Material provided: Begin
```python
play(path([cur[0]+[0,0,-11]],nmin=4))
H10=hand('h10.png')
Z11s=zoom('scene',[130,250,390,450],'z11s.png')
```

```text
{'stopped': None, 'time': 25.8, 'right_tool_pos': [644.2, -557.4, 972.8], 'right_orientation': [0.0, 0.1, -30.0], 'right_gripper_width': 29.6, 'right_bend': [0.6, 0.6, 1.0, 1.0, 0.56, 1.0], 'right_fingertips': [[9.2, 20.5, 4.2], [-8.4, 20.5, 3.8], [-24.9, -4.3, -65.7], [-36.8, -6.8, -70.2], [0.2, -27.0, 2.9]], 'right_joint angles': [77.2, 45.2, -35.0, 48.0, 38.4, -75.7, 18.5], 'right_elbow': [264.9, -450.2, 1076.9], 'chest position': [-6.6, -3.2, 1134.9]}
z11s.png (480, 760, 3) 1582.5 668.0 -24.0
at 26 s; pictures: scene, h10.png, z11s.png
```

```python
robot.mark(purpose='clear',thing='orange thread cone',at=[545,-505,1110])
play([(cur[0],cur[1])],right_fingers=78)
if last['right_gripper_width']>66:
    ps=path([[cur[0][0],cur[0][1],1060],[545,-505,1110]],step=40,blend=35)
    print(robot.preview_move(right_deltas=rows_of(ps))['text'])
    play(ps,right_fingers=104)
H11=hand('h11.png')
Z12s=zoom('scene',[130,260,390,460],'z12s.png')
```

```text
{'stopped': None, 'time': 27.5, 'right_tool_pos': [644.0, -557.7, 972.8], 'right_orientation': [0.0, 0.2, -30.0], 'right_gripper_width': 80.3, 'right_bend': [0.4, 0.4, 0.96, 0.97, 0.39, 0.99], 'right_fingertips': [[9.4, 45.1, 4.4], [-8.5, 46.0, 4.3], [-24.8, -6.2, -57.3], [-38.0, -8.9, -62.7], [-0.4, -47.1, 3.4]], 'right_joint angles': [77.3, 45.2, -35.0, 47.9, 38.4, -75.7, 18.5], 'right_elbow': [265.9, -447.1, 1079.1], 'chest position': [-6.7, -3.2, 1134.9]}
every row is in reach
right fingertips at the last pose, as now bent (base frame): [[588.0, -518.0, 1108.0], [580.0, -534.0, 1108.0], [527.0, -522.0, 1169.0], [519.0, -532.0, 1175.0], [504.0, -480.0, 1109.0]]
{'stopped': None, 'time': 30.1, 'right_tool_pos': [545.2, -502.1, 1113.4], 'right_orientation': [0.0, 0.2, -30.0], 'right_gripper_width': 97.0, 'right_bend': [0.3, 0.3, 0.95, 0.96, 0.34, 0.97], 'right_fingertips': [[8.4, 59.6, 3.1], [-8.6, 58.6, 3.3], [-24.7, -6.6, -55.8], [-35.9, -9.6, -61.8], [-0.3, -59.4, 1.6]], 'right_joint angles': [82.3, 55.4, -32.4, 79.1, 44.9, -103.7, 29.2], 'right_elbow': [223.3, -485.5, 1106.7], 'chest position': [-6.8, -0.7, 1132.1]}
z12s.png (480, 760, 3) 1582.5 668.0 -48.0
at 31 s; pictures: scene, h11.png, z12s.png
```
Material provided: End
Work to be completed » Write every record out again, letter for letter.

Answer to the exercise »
```python
play(path([cur[0]+[0,0,-11]],nmin=4))
H10=hand('h10.png')
Z11s=zoom('scene',[130,250,390,450],'z11s.png')
```

```text
{'stopped': None, 'time': 25.8, 'right_tool_pos': [644.2, -557.4, 972.8], 'right_orientation': [0.0, 0.1, -30.0], 'right_gripper_width': 29.6, 'right_bend': [0.6, 0.6, 1.0, 1.0, 0.56, 1.0], 'right_fingertips': [[9.2, 20.5, 4.2], [-8.4, 20.5, 3.8], [-24.9, -4.3, -65.7], [-36.8, -6.8, -70.2], [0.2, -27.0, 2.9]], 'right_joint angles': [77.2, 45.2, -35.0, 48.0, 38.4, -75.7, 18.5], 'right_elbow': [264.9, -450.2, 1076.9], 'chest position': [-6.6, -3.2, 1134.9]}
z11s.png (480, 760, 3) 1582.5 668.0 -24.0
at 26 s; pictures: scene, h10.png, z11s.png
```

```python
robot.mark(purpose='clear',thing='orange thread cone',at=[545,-505,1110])
play([(cur[0],cur[1])],right_fingers=78)
if last['right_gripper_width']>66:
    ps=path([[cur[0][0],cur[0][1],1060],[545,-505,1110]],step=40,blend=35)
    print(robot.preview_move(right_deltas=rows_of(ps))['text'])
    play(ps,right_fingers=104)
H11=hand('h11.png')
Z12s=zoom('scene',[130,260,390,460],'z12s.png')
```

```text
{'stopped': None, 'time': 27.5, 'right_tool_pos': [644.0, -557.7, 972.8], 'right_orientation': [0.0, 0.2, -30.0], 'right_gripper_width': 80.3, 'right_bend': [0.4, 0.4, 0.96, 0.97, 0.39, 0.99], 'right_fingertips': [[9.4, 45.1, 4.4], [-8.5, 46.0, 4.3], [-24.8, -6.2, -57.3], [-38.0, -8.9, -62.7], [-0.4, -47.1, 3.4]], 'right_joint angles': [77.3, 45.2, -35.0, 47.9, 38.4, -75.7, 18.5], 'right_elbow': [265.9, -447.1, 1079.1], 'chest position': [-6.7, -3.2, 1134.9]}
every row is in reach
right fingertips at the last pose, as now bent (base frame): [[588.0, -518.0, 1108.0], [580.0, -534.0, 1108.0], [527.0, -522.0, 1169.0], [519.0, -532.0, 1175.0], [504.0, -480.0, 1109.0]]
{'stopped': None, 'time': 30.1, 'right_tool_pos': [545.2, -502.1, 1113.4], 'right_orientation': [0.0, 0.2, -30.0], 'right_gripper_width': 97.0, 'right_bend': [0.3, 0.3, 0.95, 0.96, 0.34, 0.97], 'right_fingertips': [[8.4, 59.6, 3.1], [-8.6, 58.6, 3.3], [-24.7, -6.6, -55.8], [-35.9, -9.6, -61.8], [-0.3, -59.4, 1.6]], 'right_joint angles': [82.3, 55.4, -32.4, 79.1, 44.9, -103.7, 29.2], 'right_elbow': [223.3, -485.5, 1106.7], 'chest position': [-6.8, -0.7, 1132.1]}
z12s.png (480, 760, 3) 1582.5 668.0 -48.0
at 31 s; pictures: scene, h11.png, z12s.png
```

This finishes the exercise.